The evolution of the solar wind has applications that goes beyond understanding stellar rotational evolution—it affects planets and exoplanets, which at the end of the day are embedded in the outward-streaming plasma from their host stars. A strong solar wind in the past is often cited to explain the lack of a substantial atmosphere in Mars today—planetary atmospheric erosion can be enhanced under strong stellar wind conditions. Such strong stellar wind conditions are also faced by close-in exoplanets, even when orbiting old and less active stars. Additionally, the Earth’s magnetosphere is believed to have been smaller than it is today, as a result of a strong stellar wind. Similarly, the strong solar wind in the past was able to push further the boundary with the ISM—the heliosphere was likely larger in the past. A different solar wind condition and much more expanded heliosphere would then have likely reduced the amount of Galactic cosmic rays reaching Earth. Both of these (Earth’s magnetosphere and cosmic ray flux) are believed to be important factors for life formation and sustainability in this planet.

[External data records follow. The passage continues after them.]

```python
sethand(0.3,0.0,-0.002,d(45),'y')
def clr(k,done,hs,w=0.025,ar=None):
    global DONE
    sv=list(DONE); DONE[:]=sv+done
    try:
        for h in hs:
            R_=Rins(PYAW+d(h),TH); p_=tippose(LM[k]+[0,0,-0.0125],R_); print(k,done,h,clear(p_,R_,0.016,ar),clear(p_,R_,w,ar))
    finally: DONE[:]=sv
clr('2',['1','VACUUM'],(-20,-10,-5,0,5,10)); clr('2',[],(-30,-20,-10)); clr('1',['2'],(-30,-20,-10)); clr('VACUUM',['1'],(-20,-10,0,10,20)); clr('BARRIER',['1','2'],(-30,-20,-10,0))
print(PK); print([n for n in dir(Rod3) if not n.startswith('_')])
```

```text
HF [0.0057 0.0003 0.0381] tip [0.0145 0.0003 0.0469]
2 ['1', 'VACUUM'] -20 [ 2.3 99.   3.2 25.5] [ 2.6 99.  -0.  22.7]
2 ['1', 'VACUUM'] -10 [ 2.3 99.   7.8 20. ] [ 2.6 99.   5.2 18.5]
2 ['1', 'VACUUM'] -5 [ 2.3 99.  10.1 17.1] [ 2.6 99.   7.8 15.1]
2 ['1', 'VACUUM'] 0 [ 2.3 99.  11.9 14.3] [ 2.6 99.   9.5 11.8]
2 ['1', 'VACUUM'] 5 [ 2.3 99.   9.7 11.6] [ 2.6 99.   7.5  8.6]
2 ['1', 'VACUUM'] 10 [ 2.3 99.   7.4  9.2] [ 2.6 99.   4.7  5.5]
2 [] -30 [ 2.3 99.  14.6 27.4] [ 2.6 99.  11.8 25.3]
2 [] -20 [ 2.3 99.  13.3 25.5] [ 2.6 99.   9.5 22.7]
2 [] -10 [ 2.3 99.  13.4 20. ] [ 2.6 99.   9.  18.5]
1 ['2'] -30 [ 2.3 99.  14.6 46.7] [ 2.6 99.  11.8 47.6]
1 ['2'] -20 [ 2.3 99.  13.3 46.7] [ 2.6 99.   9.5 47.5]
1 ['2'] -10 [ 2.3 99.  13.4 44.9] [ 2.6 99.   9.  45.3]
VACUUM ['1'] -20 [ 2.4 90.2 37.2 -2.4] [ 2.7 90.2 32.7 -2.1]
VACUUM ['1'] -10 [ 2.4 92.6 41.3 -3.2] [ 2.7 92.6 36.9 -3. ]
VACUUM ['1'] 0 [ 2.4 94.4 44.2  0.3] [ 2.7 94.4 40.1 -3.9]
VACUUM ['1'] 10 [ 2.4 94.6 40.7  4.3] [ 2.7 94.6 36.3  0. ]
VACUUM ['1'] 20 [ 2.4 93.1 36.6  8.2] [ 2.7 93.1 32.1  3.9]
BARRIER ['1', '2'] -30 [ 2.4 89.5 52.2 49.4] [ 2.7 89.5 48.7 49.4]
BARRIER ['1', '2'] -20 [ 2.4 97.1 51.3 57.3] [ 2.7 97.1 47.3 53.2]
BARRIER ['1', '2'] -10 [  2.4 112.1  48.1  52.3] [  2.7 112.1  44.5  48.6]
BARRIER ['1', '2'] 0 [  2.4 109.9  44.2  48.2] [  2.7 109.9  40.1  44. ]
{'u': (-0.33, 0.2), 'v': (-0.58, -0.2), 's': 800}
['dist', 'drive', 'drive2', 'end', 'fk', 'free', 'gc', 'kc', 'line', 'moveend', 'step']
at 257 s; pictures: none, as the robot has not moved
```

I hope to have shown in this review that significant progress in understanding the evolution of the solar wind is being made. Nevertheless this is currently a “living” area of research and, as such, still many open questions remain. Understanding the physical processes heating and driving the present-day solar wind could provide a step further in modelling the solar wind at different ages. Missions like NASA’s Parker Solar Probe and ESA’s Solar Orbiter will obtain in situ measurements of the solar wind at unprecedented close heliospheric distances. These regions are where the bulk of the acceleration of the solar wind takes place, and thus these missions are expected to soon shed light on the physical mechanisms that accelerate the solar wind. As an added bonus, these close heliospheric distances coincide with the regions where many close-in exoplanets are located—these missions will thus provide information about the environment at the orbits of close-in exoplanets, which will aid in further understanding how extreme wind conditions can affect exoplanets, and potentially, link this to how the stronger solar wind in the past interacted with the young solar system planets.